Achenar interprets it as a bitter praise and stands up, chin raised in solitary arrogance.
"I killed. It was a bird."
This is what Sirrus has never done yet, and for a moment he feels a pang of jealousy and wants to know details. He thinks better of that, though, since doing his assigned task well would mean talking to father again, and Atrus would definitely not like hearing that his sons understood 'keeping each other company' as a discussion of such sorts.
"How did it feel?" Sirrus ventures one last question.
"Uh," Achenar shrugs with an air of a person who'd like to be somebody else. "If was unexpected. And mother got angry."
"I thought it was because you smashed all those models in your room."
"No, that happened later."
Sirrus snorts. Did his brother really think that'd mellow her? From his own experience he knows that talking about your fault brings you more, in the long run, than breaking things in protest or stubbornly sulking alone. Parents somehow like to hear why you do this or that thing; not that it's always easy to explain, of course, and doubly so for Achenar, who often has no idea about his 'whys' himself.
"Well, what do we do now?"
They slowly walk up the clearing to the reflection pool. The sun is high, and there's still the bigger part of the day lying ahead, to be filled with activity unless they want to wallow in depressive slack.
Achenar stops by the pool and gives one of the boats sailing there a lazy push.
"Naval battles?" proposes Sirrus hopefully: he's always liked boats, these toy ones they've had for like forever in the pool, and the huge, sinking one in the bay. Ships have always fascinated him; they mean movement and discovery, and a whole lot of things he's never seen.
"Not interesting," grumbles Achenar, tracing a spiral on the glassy water with his fingers. "They always run in circles in the pool. Not fun."
Sirrus, not long ago having turned nine and lacking in height as compared to his sibling, can still hardly see over the stone rim of the pool and so thinks differently. But if he insists on his wish, his brother might lose whatever interest he still has and leave, and then the day will be ruined by boredom completely.
"Wait. I know where there'll be more space. Take them out."
Brother looks at him questioningly.
"Take them out, I have an idea."
The taller Achenar fishes the two boats one by one out of the pool, and then they both return to the stairs by the quay. The sea utters deep, rumbling sounds like it always does in the end of summer, and far away clouds billow on the horizon.
"You stupid," announces Achenar, eyeing the splashing waves with skepticism. "They'll break, they can't sail over the real sea."
Sirrus watches him, arms crossed over his chest and one foot tapping slightly. He knows his brother too well.

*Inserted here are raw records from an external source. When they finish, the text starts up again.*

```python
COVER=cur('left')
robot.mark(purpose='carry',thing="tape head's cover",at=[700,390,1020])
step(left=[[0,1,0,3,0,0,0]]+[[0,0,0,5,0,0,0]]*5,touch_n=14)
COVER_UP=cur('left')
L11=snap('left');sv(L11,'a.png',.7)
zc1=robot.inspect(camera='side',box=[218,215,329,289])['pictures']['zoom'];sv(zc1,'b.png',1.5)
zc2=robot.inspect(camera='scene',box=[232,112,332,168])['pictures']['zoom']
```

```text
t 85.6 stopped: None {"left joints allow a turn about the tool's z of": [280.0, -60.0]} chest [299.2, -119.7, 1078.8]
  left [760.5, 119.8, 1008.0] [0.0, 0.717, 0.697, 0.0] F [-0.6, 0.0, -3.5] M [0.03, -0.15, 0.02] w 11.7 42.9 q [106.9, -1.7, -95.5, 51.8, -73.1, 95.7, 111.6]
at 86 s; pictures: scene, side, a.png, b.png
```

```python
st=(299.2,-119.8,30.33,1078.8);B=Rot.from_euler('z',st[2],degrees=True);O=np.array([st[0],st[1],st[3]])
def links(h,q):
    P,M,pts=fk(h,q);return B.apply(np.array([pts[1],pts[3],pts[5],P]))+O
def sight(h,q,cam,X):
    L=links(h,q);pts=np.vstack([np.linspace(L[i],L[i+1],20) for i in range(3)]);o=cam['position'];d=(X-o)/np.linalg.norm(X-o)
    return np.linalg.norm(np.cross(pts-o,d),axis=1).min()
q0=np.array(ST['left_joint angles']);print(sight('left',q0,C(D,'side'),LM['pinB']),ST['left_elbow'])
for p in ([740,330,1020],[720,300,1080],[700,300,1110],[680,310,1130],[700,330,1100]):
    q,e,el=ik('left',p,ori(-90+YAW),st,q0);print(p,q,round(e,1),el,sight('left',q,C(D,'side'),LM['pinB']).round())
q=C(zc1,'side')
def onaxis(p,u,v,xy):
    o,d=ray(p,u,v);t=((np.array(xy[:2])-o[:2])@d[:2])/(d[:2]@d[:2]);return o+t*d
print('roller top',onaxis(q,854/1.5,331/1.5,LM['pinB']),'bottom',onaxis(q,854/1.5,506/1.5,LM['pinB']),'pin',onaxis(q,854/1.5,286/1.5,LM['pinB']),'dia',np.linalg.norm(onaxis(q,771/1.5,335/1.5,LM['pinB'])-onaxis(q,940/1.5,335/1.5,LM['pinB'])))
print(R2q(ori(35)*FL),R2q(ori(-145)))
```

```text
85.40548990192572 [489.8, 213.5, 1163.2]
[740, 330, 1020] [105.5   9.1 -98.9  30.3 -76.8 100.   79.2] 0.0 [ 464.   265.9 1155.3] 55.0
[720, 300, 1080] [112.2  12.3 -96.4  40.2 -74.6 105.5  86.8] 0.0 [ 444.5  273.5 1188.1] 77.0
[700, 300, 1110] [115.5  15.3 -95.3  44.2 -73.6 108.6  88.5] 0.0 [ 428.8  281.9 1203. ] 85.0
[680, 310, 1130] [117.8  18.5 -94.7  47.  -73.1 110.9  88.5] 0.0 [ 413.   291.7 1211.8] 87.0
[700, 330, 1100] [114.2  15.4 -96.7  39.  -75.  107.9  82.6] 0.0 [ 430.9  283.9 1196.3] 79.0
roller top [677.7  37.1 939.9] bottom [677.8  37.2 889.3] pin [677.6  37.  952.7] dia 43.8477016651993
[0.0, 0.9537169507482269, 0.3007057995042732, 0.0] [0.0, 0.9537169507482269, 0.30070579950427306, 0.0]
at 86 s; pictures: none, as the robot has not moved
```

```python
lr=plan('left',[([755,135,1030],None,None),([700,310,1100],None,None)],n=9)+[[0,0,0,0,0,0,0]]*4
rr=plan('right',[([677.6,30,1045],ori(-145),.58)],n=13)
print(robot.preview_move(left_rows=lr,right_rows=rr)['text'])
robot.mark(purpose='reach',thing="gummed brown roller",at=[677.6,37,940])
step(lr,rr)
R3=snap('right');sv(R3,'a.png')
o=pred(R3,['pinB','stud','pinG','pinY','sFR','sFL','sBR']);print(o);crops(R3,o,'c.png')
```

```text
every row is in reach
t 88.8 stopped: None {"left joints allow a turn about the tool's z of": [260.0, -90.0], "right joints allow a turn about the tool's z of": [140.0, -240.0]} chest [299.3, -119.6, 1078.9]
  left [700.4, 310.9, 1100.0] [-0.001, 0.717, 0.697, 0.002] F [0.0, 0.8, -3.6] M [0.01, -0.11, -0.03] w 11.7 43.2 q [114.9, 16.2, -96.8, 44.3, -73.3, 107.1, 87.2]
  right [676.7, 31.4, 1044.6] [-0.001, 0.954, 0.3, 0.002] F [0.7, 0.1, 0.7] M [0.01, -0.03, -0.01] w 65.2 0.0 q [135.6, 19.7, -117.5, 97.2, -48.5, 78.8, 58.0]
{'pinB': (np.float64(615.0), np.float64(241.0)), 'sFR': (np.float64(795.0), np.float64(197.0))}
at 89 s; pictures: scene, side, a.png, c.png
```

Achenar pauses, estimates the chances, then kneels on the warm planks of the quay and carefully, with the precision unexpected in the hands as harsh as his, launches the boats onto open water.
The toy boats waver and dip and swallow a good deal of the sea into their unprotected holds, then steady as they are caught in the swing of the waves.
"A ship is nothing when there's no sea," says the know-it-all Sirrus, and his brother only squints at him, his attention bound to the struggling vessels.
For a long moment the boats are posed with their bowsprits pointing to the open sea, and Sirrus almost believes they've tuned to the waves and now will press onwards successfully, where the deep water seems calmer. Then another, this time higher wave raises them on its back and crushes them against the mooring posts.
"I told you so," Achenar sighs as the broken flotsam rubs against the wood of the quay pillars in silent reproach. "Father will be mad."